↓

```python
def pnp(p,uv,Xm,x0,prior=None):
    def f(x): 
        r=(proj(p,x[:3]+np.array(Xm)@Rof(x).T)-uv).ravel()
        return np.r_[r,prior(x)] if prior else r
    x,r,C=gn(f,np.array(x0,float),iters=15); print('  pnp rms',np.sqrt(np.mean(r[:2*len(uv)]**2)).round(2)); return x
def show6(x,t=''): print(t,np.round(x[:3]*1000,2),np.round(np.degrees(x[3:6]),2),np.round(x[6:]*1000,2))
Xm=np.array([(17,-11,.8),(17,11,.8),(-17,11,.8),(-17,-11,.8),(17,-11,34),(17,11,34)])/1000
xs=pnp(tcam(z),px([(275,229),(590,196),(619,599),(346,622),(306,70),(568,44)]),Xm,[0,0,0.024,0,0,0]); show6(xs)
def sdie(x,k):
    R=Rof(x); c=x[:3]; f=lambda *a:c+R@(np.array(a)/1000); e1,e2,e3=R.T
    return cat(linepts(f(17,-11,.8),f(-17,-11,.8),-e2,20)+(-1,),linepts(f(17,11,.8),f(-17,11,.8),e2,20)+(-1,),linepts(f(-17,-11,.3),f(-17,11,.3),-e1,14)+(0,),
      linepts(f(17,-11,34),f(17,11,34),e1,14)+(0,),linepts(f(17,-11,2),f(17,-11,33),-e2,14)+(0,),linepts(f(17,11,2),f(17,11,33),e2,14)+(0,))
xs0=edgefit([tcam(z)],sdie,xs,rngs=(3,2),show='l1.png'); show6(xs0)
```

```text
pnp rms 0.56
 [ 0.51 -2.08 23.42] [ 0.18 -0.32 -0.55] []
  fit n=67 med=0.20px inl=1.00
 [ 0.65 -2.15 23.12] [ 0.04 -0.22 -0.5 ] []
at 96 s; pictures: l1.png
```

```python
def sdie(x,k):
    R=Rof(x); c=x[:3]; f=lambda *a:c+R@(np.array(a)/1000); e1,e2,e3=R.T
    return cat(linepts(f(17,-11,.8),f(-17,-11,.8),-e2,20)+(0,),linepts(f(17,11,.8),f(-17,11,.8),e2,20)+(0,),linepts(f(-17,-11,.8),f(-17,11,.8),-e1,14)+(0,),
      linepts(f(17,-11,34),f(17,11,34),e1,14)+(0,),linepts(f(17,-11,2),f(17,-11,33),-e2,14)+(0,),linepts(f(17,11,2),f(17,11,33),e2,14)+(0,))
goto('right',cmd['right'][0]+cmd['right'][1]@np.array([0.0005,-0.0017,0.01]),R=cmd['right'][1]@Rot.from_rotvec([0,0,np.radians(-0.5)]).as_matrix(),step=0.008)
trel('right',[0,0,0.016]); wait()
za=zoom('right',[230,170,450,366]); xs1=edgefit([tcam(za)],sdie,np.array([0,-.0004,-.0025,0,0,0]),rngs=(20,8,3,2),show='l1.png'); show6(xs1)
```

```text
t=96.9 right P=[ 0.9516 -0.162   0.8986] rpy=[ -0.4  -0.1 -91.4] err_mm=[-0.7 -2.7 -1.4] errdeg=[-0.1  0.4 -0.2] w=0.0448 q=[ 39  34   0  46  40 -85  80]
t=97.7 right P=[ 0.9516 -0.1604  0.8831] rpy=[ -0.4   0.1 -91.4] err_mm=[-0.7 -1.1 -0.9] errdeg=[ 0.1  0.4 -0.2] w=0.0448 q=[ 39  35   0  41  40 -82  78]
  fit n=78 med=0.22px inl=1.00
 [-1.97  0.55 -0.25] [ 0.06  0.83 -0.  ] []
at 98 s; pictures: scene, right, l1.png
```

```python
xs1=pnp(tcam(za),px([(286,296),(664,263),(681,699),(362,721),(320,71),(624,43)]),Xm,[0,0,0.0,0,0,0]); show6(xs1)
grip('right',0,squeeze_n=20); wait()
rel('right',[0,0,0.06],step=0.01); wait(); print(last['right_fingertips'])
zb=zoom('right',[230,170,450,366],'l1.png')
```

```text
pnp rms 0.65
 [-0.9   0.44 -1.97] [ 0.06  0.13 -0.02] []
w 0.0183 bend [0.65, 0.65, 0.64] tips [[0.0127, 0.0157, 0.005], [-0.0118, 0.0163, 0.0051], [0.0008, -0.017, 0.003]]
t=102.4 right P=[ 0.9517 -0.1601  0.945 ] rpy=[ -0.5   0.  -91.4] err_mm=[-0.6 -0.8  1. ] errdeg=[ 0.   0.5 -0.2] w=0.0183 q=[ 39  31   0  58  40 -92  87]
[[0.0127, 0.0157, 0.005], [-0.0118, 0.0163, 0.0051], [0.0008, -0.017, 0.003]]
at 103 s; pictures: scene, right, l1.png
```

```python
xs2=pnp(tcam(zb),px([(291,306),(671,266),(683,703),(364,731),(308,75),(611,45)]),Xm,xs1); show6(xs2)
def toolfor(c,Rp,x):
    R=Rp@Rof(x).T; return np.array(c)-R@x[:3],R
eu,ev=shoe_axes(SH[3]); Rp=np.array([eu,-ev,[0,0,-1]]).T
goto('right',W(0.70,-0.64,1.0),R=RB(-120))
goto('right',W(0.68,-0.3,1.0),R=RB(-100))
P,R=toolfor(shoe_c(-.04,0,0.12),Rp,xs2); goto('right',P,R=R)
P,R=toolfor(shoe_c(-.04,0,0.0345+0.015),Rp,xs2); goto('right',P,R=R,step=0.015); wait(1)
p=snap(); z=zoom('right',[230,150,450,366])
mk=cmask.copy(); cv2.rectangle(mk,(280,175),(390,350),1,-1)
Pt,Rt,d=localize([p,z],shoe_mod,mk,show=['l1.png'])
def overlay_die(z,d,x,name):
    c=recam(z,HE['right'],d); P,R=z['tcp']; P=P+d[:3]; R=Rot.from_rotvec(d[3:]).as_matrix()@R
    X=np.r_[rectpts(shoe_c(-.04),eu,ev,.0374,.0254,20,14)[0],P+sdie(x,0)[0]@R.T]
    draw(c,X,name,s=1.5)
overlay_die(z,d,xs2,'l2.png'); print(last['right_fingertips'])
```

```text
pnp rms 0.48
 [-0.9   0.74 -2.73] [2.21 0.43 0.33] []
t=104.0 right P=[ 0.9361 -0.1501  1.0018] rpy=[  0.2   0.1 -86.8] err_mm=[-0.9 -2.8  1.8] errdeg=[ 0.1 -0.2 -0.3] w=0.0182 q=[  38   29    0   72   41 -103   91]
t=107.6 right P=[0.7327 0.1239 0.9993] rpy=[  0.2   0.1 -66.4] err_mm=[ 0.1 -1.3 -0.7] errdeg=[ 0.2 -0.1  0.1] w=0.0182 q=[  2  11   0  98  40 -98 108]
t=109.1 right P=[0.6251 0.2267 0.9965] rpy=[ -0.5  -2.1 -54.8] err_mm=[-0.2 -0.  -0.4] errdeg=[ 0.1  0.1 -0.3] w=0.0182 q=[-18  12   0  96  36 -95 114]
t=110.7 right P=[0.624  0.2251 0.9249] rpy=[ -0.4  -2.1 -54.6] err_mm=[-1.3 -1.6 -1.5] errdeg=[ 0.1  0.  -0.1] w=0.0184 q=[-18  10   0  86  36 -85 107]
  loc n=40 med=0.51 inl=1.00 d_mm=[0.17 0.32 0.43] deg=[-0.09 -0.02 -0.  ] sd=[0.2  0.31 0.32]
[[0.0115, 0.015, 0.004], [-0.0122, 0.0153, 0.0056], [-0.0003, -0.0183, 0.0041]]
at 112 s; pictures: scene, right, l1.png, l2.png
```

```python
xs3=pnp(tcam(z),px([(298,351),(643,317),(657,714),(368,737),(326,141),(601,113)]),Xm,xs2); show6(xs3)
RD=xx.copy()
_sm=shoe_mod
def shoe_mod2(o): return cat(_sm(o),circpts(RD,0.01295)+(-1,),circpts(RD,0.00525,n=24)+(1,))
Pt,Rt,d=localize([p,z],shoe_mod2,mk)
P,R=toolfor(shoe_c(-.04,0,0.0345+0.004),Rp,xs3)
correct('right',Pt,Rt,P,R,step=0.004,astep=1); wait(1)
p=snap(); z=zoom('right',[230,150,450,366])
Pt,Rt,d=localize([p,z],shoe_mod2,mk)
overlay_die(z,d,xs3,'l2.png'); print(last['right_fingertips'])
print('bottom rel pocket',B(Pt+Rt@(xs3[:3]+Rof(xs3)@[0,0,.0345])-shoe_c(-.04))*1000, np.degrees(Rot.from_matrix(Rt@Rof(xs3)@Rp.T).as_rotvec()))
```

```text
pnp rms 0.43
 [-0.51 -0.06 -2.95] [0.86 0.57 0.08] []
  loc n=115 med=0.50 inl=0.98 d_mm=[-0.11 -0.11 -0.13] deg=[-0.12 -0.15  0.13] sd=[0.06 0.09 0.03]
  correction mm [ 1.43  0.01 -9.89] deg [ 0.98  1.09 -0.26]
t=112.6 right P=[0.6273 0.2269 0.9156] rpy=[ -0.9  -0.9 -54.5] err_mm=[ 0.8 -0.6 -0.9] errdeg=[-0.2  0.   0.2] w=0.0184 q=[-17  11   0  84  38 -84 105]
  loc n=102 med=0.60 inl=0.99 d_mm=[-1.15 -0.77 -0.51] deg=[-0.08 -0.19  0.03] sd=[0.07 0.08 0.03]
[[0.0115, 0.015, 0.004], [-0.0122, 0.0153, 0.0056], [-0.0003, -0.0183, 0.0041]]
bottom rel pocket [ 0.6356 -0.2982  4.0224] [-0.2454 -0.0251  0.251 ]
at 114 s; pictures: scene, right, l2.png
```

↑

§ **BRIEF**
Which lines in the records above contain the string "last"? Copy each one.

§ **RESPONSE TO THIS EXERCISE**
rel('right',[0,0,0.06],step=0.01); wait(); print(last['right_fingertips'])
overlay_die(z,d,xs2,'l2.png'); print(last['right_fingertips'])
overlay_die(z,d,xs3,'l2.png'); print(last['right_fingertips'])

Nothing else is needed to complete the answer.